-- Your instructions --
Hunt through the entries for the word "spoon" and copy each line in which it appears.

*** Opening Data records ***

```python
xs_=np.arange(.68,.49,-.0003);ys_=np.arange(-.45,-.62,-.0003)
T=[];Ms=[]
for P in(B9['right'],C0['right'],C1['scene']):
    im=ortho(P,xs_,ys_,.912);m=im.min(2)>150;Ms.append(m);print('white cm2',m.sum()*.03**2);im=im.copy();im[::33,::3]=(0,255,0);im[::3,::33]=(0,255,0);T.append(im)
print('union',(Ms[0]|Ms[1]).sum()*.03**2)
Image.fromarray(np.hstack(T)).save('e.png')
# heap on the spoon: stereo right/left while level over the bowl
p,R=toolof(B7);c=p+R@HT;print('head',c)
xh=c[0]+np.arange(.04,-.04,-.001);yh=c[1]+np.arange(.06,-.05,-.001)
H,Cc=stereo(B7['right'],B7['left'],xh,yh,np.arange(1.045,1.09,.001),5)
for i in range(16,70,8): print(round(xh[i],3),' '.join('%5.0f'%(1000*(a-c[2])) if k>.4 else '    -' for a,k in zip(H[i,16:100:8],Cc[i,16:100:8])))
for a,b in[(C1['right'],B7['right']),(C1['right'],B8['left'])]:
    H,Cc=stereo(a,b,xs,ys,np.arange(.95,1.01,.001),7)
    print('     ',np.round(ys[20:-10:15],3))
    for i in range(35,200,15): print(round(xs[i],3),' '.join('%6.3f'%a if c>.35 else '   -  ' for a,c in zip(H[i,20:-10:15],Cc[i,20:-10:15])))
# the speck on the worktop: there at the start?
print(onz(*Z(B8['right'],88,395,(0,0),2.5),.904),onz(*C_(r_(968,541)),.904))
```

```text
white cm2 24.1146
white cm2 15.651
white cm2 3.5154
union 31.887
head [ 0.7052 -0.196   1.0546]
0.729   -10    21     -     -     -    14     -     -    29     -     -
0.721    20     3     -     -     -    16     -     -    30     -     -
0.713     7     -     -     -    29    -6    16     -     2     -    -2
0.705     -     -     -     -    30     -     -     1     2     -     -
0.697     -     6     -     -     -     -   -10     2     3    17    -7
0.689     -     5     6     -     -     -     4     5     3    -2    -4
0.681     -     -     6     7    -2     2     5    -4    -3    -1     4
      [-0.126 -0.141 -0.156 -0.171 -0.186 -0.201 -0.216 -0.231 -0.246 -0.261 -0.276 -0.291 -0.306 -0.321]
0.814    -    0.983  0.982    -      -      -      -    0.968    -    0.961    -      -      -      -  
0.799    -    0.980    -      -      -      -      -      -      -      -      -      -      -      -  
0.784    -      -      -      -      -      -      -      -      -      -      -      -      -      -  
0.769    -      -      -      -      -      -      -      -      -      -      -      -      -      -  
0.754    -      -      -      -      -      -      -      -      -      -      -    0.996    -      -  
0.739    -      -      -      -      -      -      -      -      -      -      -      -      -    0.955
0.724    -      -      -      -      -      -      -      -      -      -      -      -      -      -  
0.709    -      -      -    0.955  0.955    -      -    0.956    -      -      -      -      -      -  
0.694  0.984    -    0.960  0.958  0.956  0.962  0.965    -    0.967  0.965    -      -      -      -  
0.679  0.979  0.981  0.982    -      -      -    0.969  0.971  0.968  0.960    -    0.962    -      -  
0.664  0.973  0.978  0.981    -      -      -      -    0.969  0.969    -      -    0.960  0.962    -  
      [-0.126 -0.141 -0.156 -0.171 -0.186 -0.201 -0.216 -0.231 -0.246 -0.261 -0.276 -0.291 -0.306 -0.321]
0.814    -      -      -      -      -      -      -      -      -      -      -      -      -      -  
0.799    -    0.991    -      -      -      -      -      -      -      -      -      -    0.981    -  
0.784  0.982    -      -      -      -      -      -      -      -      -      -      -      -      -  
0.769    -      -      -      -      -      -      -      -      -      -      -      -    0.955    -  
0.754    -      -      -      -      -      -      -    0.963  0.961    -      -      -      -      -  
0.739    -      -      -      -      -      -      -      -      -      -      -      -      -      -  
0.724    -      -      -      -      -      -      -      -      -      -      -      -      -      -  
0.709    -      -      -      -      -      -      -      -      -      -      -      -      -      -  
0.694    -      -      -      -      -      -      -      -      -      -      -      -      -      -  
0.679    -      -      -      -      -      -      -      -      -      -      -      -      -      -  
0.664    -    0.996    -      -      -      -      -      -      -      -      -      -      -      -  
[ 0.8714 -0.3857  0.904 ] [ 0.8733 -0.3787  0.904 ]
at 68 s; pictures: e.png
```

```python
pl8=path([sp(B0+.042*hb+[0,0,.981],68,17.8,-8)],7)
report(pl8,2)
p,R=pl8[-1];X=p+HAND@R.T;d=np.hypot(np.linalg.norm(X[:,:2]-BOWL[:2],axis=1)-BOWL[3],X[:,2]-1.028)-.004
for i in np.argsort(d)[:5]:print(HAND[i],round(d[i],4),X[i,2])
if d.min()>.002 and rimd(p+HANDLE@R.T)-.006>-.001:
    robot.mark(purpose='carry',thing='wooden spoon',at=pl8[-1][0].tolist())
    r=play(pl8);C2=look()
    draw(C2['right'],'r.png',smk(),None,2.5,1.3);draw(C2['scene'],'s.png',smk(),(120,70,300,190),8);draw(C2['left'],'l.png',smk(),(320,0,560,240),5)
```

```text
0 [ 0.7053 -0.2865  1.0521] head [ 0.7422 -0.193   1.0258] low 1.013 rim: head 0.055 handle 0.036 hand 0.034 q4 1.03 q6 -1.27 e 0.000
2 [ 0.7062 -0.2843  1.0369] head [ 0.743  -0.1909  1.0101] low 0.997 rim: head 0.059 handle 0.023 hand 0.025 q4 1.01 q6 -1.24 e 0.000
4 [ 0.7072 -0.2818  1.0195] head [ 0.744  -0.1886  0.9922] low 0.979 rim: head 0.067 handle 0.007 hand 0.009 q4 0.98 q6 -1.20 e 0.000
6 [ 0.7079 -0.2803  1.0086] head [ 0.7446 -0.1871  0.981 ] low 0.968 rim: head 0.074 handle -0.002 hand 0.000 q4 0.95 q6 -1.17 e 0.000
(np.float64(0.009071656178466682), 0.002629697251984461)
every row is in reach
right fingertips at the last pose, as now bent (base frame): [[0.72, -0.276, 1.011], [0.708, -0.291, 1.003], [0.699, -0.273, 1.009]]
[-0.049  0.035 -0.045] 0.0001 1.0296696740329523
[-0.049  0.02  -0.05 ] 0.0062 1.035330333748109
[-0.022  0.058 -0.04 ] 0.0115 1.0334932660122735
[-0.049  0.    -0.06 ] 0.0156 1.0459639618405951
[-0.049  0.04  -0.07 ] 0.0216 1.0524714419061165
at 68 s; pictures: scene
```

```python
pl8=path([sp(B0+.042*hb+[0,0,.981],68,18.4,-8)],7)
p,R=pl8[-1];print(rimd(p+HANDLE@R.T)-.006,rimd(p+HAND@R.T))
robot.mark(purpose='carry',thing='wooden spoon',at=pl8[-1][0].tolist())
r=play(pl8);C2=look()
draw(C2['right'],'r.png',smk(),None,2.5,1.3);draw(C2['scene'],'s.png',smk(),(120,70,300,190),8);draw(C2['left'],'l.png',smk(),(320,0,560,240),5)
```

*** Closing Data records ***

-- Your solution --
# heap on the spoon: stereo right/left while level over the bowl
    robot.mark(purpose='carry',thing='wooden spoon',at=pl8[-1][0].tolist())
robot.mark(purpose='carry',thing='wooden spoon',at=pl8[-1][0].tolist())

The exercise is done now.